Monday, March 4, 2019

UPDATE



I wasn't going to blog today. I have been struggling with my reaction to Jamie's illness. Maybe it would help to give folks a little update. I know it helps me to express myself.

As I have mentioned before Jamie has had some damage to her hippocampus due to sleep apnea. The hippocampus produces dopamine which gives us the feeling of pleasure. Dopamine is very essential in creative people, it enhances the enjoyment of the things we make and the things that surround us. Jamie is a very creative person.

There has been a resulting depression that has gradually deepened these last few months and seems to have accelerated these last two or three weeks. The darkness she experiences is now profound. She frequently expresses a wish to die.

I have an ability to focus on the love in life and pass lightly over the dark. This seems to be especially helpful to Jamie and she has said frequently, “I am glad we both don't feel like I do.”

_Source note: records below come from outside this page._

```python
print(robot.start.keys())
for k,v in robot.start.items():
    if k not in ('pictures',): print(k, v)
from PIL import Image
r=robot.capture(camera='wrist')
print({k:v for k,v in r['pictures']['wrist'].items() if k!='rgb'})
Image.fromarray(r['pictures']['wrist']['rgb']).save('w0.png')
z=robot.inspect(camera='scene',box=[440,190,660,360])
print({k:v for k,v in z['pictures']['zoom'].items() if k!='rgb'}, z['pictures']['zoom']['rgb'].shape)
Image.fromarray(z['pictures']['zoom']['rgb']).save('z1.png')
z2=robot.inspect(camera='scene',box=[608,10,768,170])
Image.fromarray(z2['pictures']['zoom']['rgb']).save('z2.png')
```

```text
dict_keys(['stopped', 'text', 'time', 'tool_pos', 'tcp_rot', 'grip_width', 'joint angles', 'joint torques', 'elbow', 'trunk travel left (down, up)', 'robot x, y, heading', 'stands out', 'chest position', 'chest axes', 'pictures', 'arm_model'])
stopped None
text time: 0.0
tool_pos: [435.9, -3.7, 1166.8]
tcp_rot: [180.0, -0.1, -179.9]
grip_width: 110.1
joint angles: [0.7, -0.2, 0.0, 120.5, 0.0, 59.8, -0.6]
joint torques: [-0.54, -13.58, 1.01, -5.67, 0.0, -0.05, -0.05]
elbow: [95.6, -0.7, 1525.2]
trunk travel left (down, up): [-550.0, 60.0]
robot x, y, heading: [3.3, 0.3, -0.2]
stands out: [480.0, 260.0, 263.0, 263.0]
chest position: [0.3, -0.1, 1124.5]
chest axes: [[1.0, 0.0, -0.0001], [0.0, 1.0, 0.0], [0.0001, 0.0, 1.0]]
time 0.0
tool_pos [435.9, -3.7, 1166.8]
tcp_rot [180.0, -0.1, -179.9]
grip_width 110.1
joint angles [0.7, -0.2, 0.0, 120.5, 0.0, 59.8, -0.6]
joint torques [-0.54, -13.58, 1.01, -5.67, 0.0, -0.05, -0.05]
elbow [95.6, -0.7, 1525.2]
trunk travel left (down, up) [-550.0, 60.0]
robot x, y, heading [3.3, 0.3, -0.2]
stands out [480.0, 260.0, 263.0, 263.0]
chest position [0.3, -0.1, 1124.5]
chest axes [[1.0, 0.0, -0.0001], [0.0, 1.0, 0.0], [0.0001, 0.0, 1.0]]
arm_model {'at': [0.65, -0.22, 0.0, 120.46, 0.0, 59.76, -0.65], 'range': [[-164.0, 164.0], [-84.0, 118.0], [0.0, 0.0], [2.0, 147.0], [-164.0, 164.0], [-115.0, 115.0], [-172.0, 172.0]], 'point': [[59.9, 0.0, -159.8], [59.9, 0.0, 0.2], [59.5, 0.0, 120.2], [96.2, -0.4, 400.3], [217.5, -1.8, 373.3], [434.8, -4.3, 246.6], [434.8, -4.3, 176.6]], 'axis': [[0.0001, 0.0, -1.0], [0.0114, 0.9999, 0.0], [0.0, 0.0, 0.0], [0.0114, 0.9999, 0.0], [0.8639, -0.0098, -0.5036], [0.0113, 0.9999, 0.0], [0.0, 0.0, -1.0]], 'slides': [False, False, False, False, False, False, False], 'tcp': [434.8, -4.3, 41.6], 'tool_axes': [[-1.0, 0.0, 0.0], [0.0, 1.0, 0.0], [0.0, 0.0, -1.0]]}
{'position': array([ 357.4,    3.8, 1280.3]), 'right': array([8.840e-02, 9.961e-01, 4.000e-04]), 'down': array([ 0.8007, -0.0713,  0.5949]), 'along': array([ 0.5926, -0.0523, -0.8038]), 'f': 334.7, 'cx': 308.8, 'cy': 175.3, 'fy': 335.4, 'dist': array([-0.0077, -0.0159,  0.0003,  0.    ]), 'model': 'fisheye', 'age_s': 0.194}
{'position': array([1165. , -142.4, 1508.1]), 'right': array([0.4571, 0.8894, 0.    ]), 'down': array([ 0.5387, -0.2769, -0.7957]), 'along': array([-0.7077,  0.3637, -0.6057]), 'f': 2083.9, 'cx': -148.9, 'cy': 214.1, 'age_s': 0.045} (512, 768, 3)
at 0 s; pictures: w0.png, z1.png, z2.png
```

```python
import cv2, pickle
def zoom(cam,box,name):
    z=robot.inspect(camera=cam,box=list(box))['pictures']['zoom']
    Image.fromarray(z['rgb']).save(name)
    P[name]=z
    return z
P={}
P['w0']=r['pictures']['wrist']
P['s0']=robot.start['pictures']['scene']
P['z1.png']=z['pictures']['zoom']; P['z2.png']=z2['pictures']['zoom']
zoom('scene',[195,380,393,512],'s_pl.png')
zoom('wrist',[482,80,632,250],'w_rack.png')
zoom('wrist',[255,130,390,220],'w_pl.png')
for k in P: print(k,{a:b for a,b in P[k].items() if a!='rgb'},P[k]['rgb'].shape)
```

Sometimes it weighs me down. I wonder if I can endure it much longer. Yet I don't know what that means. I know I will endure it as long as necessary. Sometimes I don't get in touch with the depths of my feelings until the crises is over. Which reminds me of something connected with Jamie.

Forty-five or so years ago, I broke down sobbing and I sobbed and sobbed. They were not painful tears. It came to me in a rush that I was lonely all my life and didn't know it. I didn't know I was lonely until I quit being lonely. I quit being lonely because I met a person who I connected with heart and mind. That person was Jamie.

Jamie saved me. She not only solved my loneliness but she introduced me to new possibilities of thinking and doing. I blossomed spiritually and intellectually.

So I am lonely again but not like before. I don't have a piece missing. I am whole. I can sit at this moment and feel the love flowing through me. I know at some level we choose all our experiences. We learn. We love. Our hearts and minds expand.

I don't know how things will work out. I believe in miracles, but I don't deny writing on the wall; but I will always believe in miracles.

Jamie has pursued all the cures she can find, alternative and modern medicine. The usual medical treatments for depression don't work with this type of damage. She has an appointment with a psychiatrist who wants to try a remedy.

We could use your good energy. I will update you from time to time.